Strong leaders recognise this.

They know that unlocking workforce potential is paramount to achieving a level of success that they can only dream of.

Our economy is fuelled by innovation and evolution.

This means that an agile, adaptable workforce, one that focuses on skills and competencies and not solely job titles, is paramount. To do this you need insight. Knowledge. Upskilling. This explains the rise of skills-based organisations and the importance of modern L&D strategies.

So, what does this look like in practicality? Simple. A skills taxonomy.

Below is a comprehensive guide to skills taxonomies. From why organisations need one to the key components, how to build one, and much more. But first a definition. 🤔

What Is a Skills Taxonomy?

A skills taxonomy is a hierarchal framework that organises and categorises an organisation’s range of skills. This enables them to identify, define and measure core competencies effectively and align decision-making with short- and long-term goals.

Unlike skills framework, ontology maps and competency models, skills taxonomies organise skills into hierarchal skill clusters or defined skillsets, providing a structured and standardised model to identify, classify and manage skills.

Why Organisations Need a Skills Taxonomy

So, we’ve outlined what a skills taxonomy is, it’s time to clarify why teams across an organisation use the hierarchal framework to positively impact organisational learning.

The top-level skills taxonomy pitch is straightforward.

It creates a unified understanding of an organisation’s performance, including an in-depth understanding of knowledge and skills. 

This enables organisations to effectively deploy effective L&D, and support employee development and career progression, ultimately aligning day-to-day activities with short- and long-term goals.

For learners, a skills taxonomy provides a structured framework to understand and develop skills, aligning them with L&D goals.

Basically, it can clearly outline career development by identifying areas for improvement.

This can improve individual engagement and motivation, helping learners to achieve their professional ambitions. For L&D teams, a skills taxonomy helps to create a more structured, standardised approach to understanding and upskilling people organisation-wide.

Having a clear framework to describe and categorise skills provides deep insight into how to improve performance on an individual and collective basis. This allows L&D teams to create relevant, targeted learning programs to address personal learning needs.

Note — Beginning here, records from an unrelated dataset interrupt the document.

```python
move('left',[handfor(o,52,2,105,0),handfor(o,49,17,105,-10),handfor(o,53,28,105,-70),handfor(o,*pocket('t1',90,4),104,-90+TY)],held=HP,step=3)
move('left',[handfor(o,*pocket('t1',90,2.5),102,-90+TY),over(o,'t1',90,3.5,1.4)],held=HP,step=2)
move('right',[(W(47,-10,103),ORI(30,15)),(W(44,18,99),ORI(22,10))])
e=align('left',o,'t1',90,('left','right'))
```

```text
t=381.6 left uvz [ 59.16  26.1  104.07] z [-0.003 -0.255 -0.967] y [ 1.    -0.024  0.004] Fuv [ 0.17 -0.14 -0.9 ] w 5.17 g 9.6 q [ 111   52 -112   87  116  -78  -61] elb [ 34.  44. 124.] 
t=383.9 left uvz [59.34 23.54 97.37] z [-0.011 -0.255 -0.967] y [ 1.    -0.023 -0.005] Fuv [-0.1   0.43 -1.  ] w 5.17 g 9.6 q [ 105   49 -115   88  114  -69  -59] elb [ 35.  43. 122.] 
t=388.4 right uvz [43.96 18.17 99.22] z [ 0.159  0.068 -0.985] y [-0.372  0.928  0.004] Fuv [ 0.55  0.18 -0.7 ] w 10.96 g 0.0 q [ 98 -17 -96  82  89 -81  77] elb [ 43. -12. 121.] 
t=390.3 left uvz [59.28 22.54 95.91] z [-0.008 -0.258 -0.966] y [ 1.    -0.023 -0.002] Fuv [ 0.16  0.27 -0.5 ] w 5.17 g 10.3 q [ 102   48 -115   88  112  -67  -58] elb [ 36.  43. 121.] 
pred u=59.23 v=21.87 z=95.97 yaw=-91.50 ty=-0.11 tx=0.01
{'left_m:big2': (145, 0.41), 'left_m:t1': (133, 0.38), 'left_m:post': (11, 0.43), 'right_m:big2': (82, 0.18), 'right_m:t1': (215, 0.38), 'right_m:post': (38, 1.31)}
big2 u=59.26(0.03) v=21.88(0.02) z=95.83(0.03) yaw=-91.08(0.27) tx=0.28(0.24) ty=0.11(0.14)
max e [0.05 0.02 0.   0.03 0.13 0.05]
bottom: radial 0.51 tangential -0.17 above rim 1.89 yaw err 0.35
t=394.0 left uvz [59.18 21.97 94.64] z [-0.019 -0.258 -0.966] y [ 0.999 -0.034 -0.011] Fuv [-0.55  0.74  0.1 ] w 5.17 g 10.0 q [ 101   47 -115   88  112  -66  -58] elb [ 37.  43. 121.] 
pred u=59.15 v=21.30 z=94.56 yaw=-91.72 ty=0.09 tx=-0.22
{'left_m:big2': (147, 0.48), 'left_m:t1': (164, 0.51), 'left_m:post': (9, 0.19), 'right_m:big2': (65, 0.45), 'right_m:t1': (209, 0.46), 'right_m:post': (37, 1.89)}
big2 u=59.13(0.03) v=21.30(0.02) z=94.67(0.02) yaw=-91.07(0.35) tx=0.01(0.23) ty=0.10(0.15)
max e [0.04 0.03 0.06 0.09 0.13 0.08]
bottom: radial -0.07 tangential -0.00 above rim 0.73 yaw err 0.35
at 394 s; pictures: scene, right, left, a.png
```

For HR departments, a skills taxonomy improves talent management, simplifies workforce planning and bolsters the hiring process performance. By focusing on candidate skills rather than job titles or degrees, HR departments can effectively upskill and hire, identify L&D opportunities, and even plan for future succession, aligning necessary skills with organisational objectives.

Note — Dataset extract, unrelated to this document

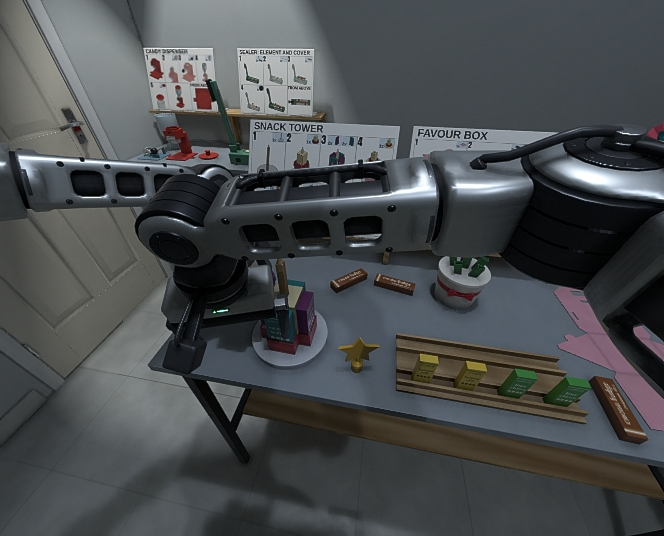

For leadership management, a skills taxonomy allows senior decision-makers to gain a clear, strategic, structured understanding of their workforce’s skills. This allows organisations to identify gaps, and improve talent management, recruitment, L&D, and training, ultimately fuelling growth. 📈

Key Components of a Skills Taxonomy

An effective skills taxonomy features several key components. Each is necessary to gain insight into an organisation’s current skill levels, where there’s a lack and shining a spotlight on areas that would benefit from upskilling.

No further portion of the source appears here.